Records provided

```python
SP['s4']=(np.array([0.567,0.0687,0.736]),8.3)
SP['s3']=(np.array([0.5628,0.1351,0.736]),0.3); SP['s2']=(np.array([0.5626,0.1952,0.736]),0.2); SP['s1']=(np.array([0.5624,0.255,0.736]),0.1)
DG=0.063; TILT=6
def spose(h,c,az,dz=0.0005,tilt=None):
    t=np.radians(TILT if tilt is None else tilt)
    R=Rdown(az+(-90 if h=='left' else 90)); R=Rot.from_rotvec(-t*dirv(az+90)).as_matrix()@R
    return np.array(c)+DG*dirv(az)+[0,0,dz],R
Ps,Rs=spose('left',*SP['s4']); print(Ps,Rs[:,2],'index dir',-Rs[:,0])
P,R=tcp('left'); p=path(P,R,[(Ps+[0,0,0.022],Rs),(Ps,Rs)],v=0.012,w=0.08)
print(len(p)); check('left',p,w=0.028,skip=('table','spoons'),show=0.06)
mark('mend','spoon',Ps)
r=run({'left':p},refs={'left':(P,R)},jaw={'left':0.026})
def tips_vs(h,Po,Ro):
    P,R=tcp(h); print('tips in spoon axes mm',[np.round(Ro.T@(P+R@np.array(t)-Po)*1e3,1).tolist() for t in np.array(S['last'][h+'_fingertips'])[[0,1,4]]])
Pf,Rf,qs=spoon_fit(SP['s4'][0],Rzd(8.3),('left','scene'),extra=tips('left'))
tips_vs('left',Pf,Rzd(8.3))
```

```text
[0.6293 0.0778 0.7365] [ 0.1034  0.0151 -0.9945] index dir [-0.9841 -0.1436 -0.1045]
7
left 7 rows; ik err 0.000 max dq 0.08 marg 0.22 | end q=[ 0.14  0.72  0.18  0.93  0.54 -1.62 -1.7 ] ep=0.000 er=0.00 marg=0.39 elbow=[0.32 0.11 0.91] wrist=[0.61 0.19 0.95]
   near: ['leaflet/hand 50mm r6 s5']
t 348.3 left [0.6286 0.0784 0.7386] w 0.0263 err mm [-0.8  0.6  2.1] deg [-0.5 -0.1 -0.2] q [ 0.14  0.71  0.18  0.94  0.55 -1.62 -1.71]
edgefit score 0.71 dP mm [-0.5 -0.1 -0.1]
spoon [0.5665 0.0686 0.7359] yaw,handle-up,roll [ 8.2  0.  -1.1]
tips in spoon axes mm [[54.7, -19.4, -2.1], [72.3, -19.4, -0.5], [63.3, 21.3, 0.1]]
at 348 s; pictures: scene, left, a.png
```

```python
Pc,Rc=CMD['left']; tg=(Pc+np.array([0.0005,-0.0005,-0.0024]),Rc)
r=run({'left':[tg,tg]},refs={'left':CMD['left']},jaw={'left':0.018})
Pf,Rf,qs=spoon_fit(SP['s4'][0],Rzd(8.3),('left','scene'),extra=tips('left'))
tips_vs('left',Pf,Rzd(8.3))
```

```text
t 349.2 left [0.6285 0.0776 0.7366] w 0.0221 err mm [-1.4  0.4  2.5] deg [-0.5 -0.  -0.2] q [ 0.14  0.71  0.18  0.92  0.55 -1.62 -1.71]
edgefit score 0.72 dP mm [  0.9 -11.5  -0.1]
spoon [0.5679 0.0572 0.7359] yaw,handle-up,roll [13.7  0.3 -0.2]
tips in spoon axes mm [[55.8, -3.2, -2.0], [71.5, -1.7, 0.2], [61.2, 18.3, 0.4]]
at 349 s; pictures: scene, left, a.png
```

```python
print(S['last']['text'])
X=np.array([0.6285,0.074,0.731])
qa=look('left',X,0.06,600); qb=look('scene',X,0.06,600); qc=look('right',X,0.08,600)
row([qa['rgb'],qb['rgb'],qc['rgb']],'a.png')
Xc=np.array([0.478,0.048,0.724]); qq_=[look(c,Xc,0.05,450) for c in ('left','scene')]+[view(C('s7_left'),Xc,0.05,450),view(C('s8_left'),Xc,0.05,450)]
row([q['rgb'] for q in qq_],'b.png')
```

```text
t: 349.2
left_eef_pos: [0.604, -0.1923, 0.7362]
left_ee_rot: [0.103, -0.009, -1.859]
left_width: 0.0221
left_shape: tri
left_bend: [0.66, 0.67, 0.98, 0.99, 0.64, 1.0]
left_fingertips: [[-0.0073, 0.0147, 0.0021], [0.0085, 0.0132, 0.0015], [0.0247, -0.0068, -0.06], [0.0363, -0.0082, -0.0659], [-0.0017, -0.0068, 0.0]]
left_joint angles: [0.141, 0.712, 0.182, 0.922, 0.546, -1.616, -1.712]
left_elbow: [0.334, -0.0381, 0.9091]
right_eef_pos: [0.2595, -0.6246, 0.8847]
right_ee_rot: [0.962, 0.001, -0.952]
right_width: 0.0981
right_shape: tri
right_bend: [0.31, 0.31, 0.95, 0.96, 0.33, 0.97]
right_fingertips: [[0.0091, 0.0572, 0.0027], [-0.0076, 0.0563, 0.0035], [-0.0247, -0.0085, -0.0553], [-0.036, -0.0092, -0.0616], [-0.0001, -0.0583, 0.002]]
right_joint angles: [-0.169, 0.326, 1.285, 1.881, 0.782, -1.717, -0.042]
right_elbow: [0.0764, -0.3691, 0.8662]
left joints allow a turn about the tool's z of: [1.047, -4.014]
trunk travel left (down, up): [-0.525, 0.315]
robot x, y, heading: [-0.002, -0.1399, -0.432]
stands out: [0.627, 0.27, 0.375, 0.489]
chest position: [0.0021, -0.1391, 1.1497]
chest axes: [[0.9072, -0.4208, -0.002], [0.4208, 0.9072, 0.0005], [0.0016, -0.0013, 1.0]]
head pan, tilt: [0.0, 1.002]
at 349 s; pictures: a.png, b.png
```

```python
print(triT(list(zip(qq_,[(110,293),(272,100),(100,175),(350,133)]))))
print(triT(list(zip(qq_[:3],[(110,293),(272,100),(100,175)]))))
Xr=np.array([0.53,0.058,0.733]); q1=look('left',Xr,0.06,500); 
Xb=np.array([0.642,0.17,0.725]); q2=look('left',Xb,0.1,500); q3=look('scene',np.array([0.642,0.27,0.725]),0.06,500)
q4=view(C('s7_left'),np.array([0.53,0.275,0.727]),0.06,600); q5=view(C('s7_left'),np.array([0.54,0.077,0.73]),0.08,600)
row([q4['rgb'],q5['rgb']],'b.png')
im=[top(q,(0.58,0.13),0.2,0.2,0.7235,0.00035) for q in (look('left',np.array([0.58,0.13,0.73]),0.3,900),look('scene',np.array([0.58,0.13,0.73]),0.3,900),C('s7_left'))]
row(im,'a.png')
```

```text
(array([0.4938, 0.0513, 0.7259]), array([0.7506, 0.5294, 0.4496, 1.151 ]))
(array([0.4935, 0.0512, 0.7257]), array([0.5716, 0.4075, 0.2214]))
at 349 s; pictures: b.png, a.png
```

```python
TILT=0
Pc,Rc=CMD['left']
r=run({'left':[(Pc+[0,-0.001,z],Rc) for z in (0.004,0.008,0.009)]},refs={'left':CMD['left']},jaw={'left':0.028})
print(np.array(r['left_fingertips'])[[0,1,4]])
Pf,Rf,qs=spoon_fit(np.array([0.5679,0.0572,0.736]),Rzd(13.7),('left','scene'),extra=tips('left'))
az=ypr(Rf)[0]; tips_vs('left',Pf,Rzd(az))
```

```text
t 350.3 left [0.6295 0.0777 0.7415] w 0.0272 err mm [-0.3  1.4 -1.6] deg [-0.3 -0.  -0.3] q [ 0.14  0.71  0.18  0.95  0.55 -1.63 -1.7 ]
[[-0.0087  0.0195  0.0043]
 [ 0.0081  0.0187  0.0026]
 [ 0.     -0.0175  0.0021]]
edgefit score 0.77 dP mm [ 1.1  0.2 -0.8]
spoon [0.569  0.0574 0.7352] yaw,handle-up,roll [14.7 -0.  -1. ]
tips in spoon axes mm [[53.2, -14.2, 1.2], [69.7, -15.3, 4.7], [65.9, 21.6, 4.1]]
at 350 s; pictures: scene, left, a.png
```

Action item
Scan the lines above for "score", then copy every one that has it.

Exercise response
edgefit score 0.71 dP mm [-0.5 -0.1 -0.1]
edgefit score 0.72 dP mm [  0.9 -11.5  -0.1]
edgefit score 0.77 dP mm [ 1.1  0.2 -0.8]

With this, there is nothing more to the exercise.